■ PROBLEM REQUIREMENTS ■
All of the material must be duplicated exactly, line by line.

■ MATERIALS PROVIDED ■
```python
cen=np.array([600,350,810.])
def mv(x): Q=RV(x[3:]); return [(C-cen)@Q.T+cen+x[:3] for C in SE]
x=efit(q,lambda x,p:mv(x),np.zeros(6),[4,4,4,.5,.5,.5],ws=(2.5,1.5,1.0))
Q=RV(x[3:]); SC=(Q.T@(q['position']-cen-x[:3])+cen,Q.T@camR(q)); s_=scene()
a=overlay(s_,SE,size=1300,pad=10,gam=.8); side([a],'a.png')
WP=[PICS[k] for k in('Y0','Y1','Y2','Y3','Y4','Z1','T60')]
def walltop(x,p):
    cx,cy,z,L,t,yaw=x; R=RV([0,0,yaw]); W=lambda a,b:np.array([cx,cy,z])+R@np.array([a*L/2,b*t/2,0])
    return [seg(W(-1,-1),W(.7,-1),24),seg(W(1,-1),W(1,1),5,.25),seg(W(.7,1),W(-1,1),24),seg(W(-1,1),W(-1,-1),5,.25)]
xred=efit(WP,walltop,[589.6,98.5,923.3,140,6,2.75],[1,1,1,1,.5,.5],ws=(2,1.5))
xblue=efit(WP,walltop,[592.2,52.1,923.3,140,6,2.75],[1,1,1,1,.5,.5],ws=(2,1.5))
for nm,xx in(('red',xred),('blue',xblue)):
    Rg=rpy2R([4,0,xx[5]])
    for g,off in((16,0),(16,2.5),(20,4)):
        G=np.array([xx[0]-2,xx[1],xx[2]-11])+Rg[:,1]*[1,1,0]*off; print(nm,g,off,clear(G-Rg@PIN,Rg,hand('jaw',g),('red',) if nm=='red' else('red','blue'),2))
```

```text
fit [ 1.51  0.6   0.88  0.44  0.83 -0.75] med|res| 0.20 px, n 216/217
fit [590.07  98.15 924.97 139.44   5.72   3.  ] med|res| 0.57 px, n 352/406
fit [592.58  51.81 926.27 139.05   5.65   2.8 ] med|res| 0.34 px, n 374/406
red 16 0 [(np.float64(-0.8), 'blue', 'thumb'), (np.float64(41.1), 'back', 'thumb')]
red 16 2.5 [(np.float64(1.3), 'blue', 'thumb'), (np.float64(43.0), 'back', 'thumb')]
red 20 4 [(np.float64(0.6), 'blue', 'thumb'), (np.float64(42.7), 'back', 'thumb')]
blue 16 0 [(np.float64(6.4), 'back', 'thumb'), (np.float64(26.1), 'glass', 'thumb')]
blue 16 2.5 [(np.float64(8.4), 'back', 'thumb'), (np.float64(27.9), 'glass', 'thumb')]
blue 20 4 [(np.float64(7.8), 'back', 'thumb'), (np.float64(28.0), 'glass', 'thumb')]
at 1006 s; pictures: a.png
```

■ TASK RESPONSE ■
```python
cen=np.array([600,350,810.])
def mv(x): Q=RV(x[3:]); return [(C-cen)@Q.T+cen+x[:3] for C in SE]
x=efit(q,lambda x,p:mv(x),np.zeros(6),[4,4,4,.5,.5,.5],ws=(2.5,1.5,1.0))
Q=RV(x[3:]); SC=(Q.T@(q['position']-cen-x[:3])+cen,Q.T@camR(q)); s_=scene()
a=overlay(s_,SE,size=1300,pad=10,gam=.8); side([a],'a.png')
WP=[PICS[k] for k in('Y0','Y1','Y2','Y3','Y4','Z1','T60')]
def walltop(x,p):
    cx,cy,z,L,t,yaw=x; R=RV([0,0,yaw]); W=lambda a,b:np.array([cx,cy,z])+R@np.array([a*L/2,b*t/2,0])
    return [seg(W(-1,-1),W(.7,-1),24),seg(W(1,-1),W(1,1),5,.25),seg(W(.7,1),W(-1,1),24),seg(W(-1,1),W(-1,-1),5,.25)]
xred=efit(WP,walltop,[589.6,98.5,923.3,140,6,2.75],[1,1,1,1,.5,.5],ws=(2,1.5))
xblue=efit(WP,walltop,[592.2,52.1,923.3,140,6,2.75],[1,1,1,1,.5,.5],ws=(2,1.5))
for nm,xx in(('red',xred),('blue',xblue)):
    Rg=rpy2R([4,0,xx[5]])
    for g,off in((16,0),(16,2.5),(20,4)):
        G=np.array([xx[0]-2,xx[1],xx[2]-11])+Rg[:,1]*[1,1,0]*off; print(nm,g,off,clear(G-Rg@PIN,Rg,hand('jaw',g),('red',) if nm=='red' else('red','blue'),2))
```

```text
fit [ 1.51  0.6   0.88  0.44  0.83 -0.75] med|res| 0.20 px, n 216/217
fit [590.07  98.15 924.97 139.44   5.72   3.  ] med|res| 0.57 px, n 352/406
fit [592.58  51.81 926.27 139.05   5.65   2.8 ] med|res| 0.34 px, n 374/406
red 16 0 [(np.float64(-0.8), 'blue', 'thumb'), (np.float64(41.1), 'back', 'thumb')]
red 16 2.5 [(np.float64(1.3), 'blue', 'thumb'), (np.float64(43.0), 'back', 'thumb')]
red 20 4 [(np.float64(0.6), 'blue', 'thumb'), (np.float64(42.7), 'back', 'thumb')]
blue 16 0 [(np.float64(6.4), 'back', 'thumb'), (np.float64(26.1), 'glass', 'thumb')]
blue 16 2.5 [(np.float64(8.4), 'back', 'thumb'), (np.float64(27.9), 'glass', 'thumb')]
blue 20 4 [(np.float64(7.8), 'back', 'thumb'), (np.float64(28.0), 'glass', 'thumb')]
at 1006 s; pictures: a.png
```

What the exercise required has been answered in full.